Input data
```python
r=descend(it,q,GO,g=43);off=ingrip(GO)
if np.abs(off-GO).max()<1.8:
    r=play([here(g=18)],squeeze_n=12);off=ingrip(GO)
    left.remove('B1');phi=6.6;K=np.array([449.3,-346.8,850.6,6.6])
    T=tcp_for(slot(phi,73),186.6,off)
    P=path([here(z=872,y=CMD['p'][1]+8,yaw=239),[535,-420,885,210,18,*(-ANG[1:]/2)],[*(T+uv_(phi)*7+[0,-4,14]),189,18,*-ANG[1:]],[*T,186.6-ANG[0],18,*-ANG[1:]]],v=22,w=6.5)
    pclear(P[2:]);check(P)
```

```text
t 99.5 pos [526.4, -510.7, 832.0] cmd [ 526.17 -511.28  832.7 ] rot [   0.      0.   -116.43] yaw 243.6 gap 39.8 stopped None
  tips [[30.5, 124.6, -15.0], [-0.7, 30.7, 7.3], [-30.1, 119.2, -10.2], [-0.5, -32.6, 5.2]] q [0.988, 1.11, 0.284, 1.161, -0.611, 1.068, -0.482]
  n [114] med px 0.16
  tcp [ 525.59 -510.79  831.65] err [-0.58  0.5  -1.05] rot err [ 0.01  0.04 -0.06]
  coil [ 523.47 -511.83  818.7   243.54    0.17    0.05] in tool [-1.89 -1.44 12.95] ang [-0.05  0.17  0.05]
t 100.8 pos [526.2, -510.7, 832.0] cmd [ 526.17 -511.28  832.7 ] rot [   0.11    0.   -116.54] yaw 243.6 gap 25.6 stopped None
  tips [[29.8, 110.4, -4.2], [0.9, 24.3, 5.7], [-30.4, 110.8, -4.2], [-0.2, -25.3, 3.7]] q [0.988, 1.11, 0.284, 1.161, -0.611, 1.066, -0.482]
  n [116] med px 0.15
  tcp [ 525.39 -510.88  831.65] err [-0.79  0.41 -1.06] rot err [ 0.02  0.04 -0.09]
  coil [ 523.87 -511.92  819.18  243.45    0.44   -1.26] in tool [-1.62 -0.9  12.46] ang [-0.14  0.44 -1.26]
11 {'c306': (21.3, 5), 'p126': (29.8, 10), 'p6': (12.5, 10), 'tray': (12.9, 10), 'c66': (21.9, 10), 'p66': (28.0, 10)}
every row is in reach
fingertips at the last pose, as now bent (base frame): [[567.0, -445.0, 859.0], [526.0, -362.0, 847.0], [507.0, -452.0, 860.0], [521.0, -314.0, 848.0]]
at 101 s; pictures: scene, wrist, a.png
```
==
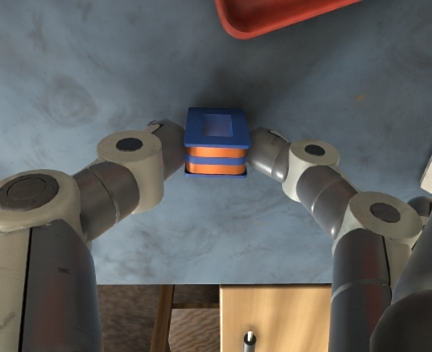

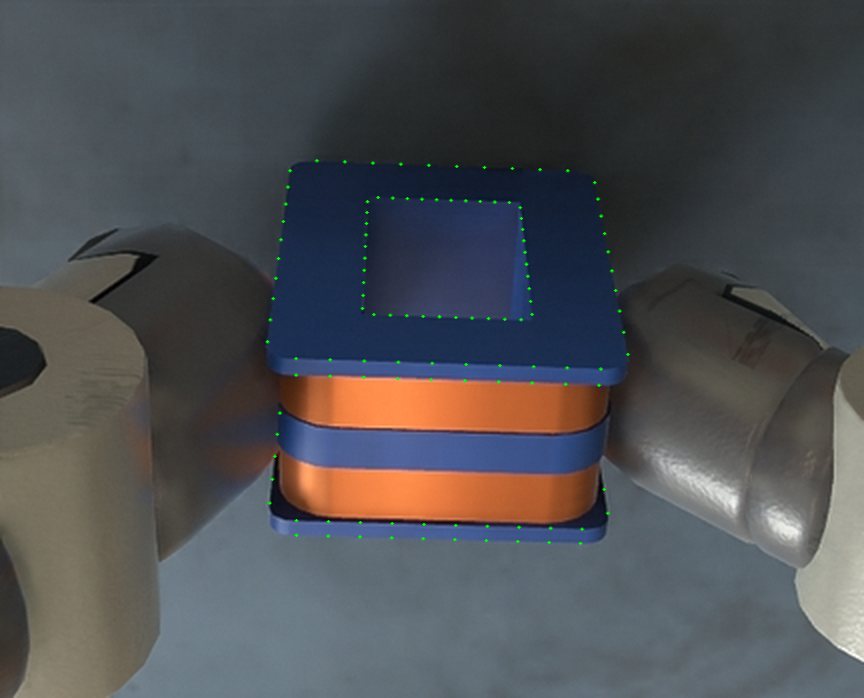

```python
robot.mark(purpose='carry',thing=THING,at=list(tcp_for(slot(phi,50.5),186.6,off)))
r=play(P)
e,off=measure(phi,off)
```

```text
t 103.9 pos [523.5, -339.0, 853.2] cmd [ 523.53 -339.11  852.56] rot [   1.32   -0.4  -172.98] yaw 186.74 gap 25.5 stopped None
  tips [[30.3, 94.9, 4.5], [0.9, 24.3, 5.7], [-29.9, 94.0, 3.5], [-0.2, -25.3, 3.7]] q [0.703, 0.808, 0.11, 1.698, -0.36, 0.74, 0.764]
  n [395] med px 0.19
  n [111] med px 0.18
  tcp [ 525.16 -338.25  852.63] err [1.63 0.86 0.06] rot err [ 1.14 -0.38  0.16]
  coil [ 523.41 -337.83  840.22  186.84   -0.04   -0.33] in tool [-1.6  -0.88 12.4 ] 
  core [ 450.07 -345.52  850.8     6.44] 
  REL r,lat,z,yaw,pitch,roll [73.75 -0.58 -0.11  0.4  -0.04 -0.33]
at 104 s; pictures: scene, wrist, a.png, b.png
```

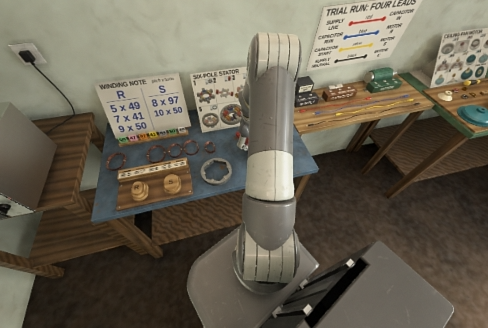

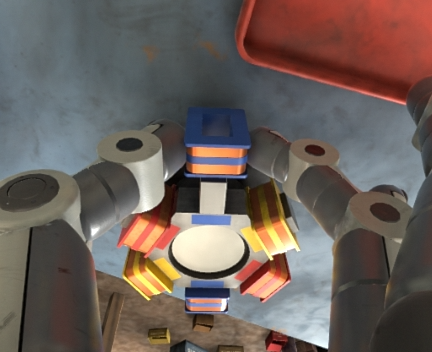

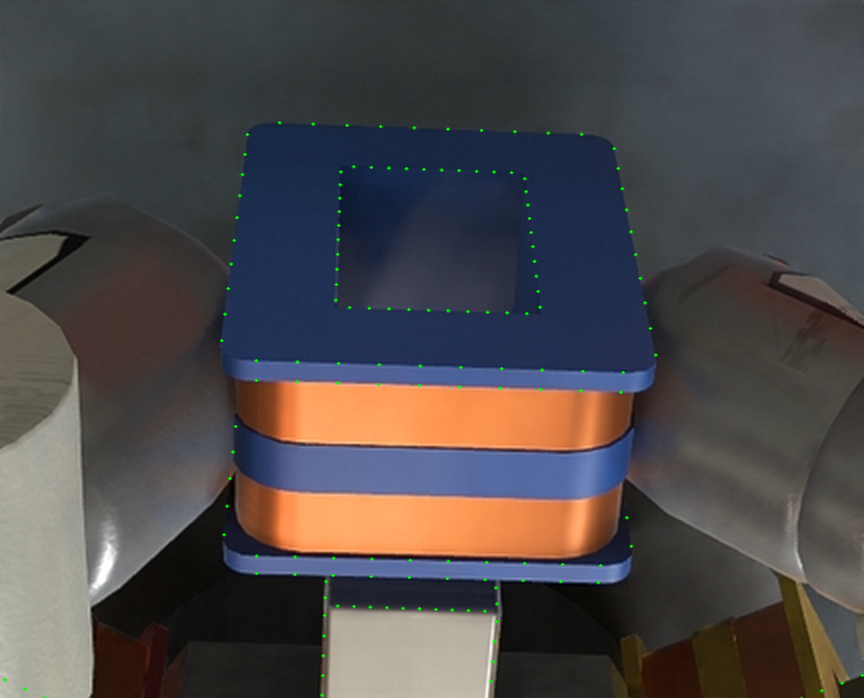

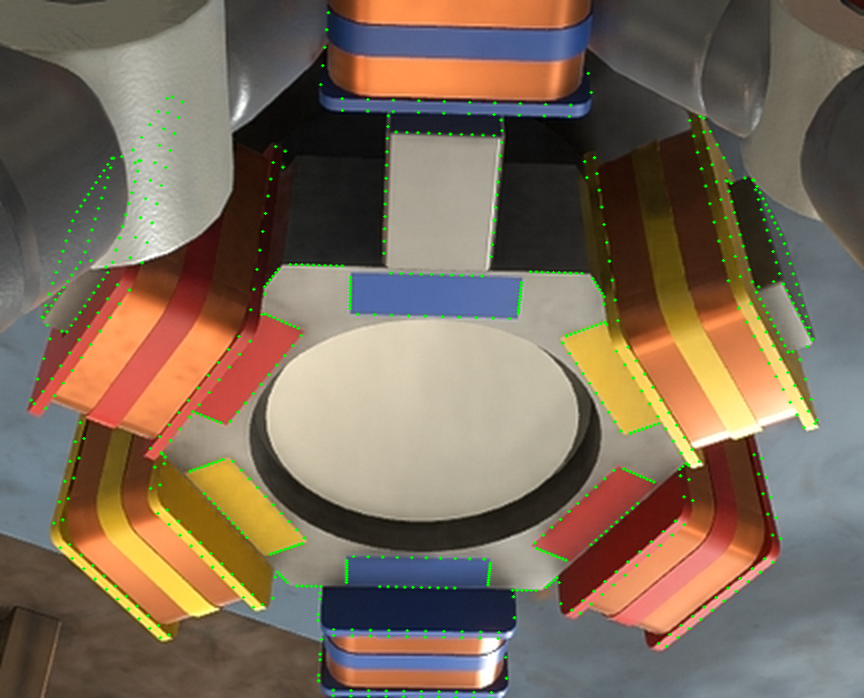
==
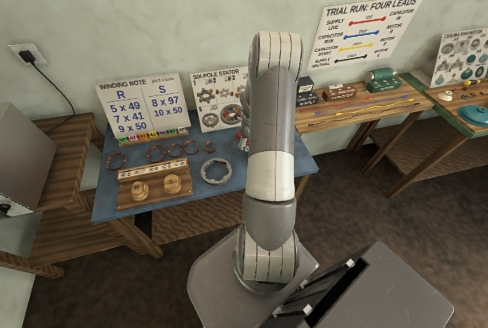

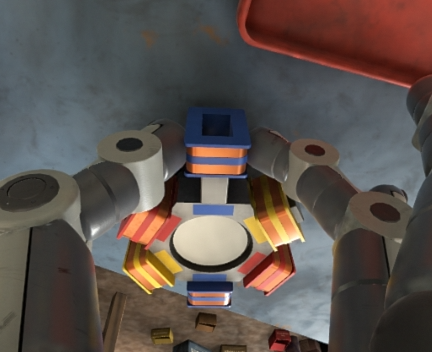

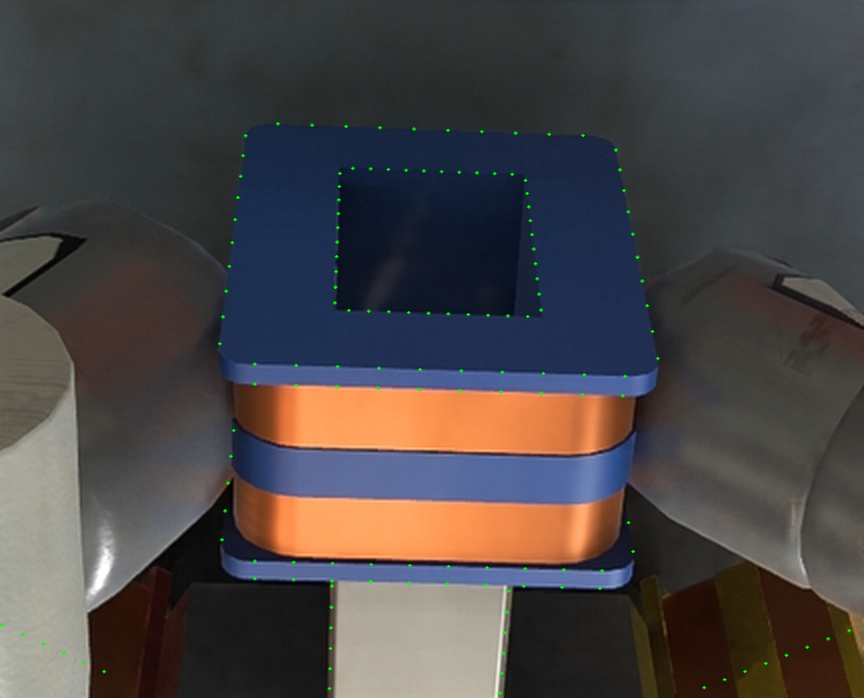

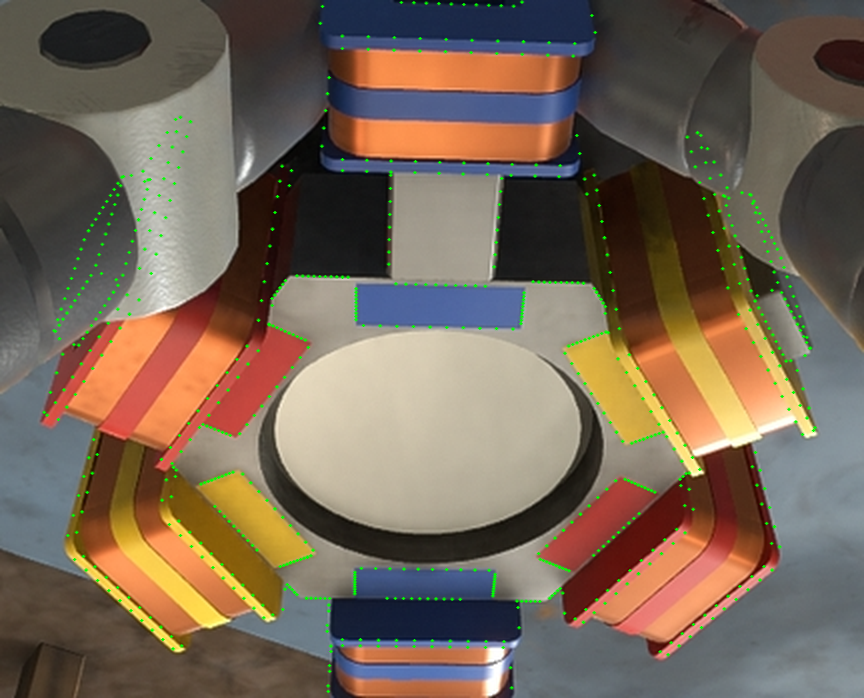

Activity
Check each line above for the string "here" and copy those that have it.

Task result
    r=play([here(g=18)],squeeze_n=12);off=ingrip(GO)
    P=path([here(z=872,y=CMD['p'][1]+8,yaw=239),[535,-420,885,210,18,*(-ANG[1:]/2)],[*(T+uv_(phi)*7+[0,-4,14]),189,18,*-ANG[1:]],[*T,186.6-ANG[0],18,*-ANG[1:]]],v=22,w=6.5)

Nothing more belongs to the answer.